给出了合理性建议后,杨君溪又进一步提示到,“如果以上验证方法都顺利,在保证二人状态稳定的前提下,可以安排他们与李彬、武正祥亲人朋友当面见一见,看他们能不能完全站在两位死者的角度,与之自然对话,尤其能不能说出,彼此一些特别的经历,或是共同的回忆。试想,如果康安平能说出,李彬与妻子之间独有的承诺,或是阿金能清楚武正祥与某一朋友的共同秘密,那二人‘还魂’之说,就可以坐实了。
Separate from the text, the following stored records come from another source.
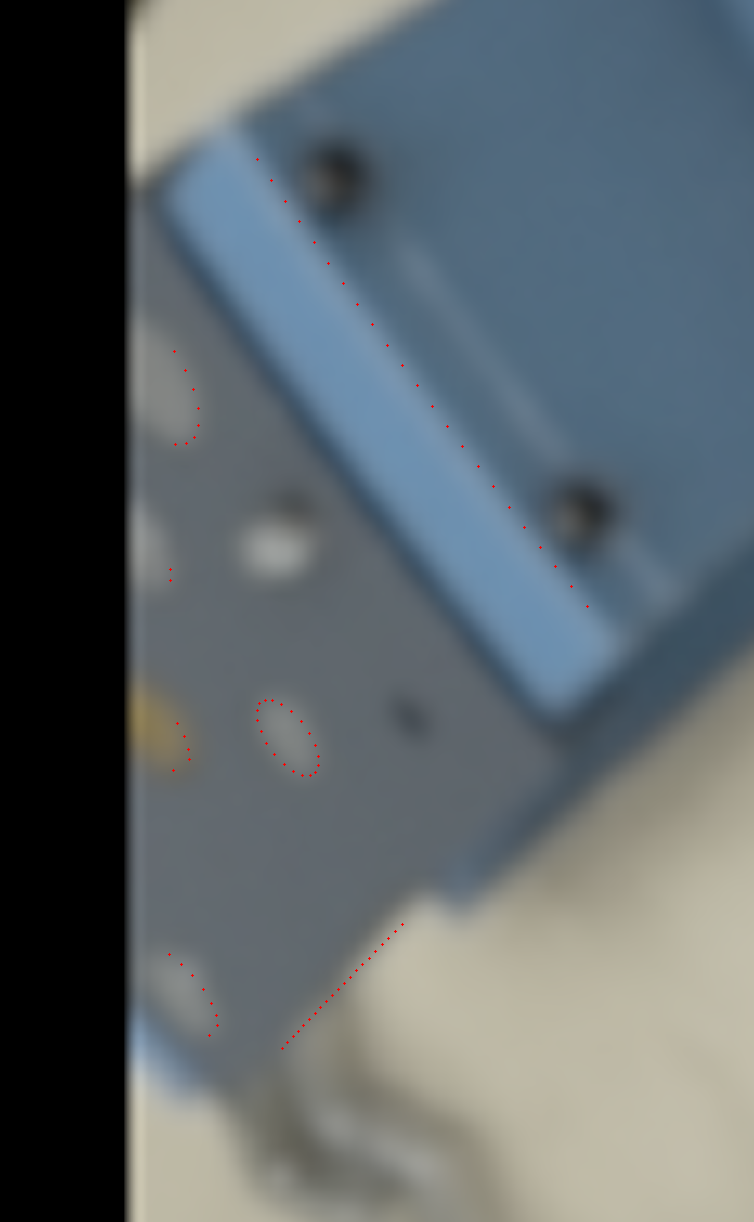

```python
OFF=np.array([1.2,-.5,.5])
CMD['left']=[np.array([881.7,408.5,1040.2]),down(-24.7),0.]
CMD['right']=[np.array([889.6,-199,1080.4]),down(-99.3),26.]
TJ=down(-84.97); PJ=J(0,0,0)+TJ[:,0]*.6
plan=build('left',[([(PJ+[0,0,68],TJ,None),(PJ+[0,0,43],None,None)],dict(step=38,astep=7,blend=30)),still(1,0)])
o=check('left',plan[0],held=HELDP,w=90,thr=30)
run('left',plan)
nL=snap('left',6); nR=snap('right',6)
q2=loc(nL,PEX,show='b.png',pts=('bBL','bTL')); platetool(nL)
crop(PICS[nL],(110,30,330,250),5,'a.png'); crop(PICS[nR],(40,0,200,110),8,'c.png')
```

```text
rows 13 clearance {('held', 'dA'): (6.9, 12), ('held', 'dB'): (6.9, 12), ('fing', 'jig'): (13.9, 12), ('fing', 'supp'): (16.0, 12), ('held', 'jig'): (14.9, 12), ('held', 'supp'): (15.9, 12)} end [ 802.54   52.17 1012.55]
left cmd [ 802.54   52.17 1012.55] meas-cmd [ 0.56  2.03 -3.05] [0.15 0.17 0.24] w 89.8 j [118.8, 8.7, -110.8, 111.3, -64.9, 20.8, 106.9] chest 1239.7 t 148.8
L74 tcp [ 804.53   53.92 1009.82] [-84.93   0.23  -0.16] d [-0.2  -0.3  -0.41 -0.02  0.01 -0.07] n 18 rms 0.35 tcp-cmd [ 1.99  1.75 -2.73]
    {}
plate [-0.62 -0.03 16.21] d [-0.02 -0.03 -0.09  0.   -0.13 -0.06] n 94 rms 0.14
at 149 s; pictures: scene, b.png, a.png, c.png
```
”
“非常感谢杨教授!案件发生之后,虽然我们已经将这些现象与‘借尸还魂’联系到一起,但由于对这怪异现象不甚了解,所以在调查中,难免走了很多弯路,做了许多无用功,而今听杨教授一席话,我们算是拨开迷雾了,不但重新认识了‘借尸还魂’现象,并且知道了峪江市两起事件与真实案例的异同点。可以说,在案情侦破进入瓶颈之时,杨教授的点拨,真是给我们提供了一个全新的思路!”肯定了杨君溪的说法后,刘跃立即安排到,“根据杨教授的提议,韩队长,你配合王医生,立即展开对康安平的验证;沈队长,你配合梅教授,展开对阿金的验证。一定注意方式方法,先验物,再验人,同时要保证二人的情绪状态稳定,切不可操之过急,弄巧成拙。”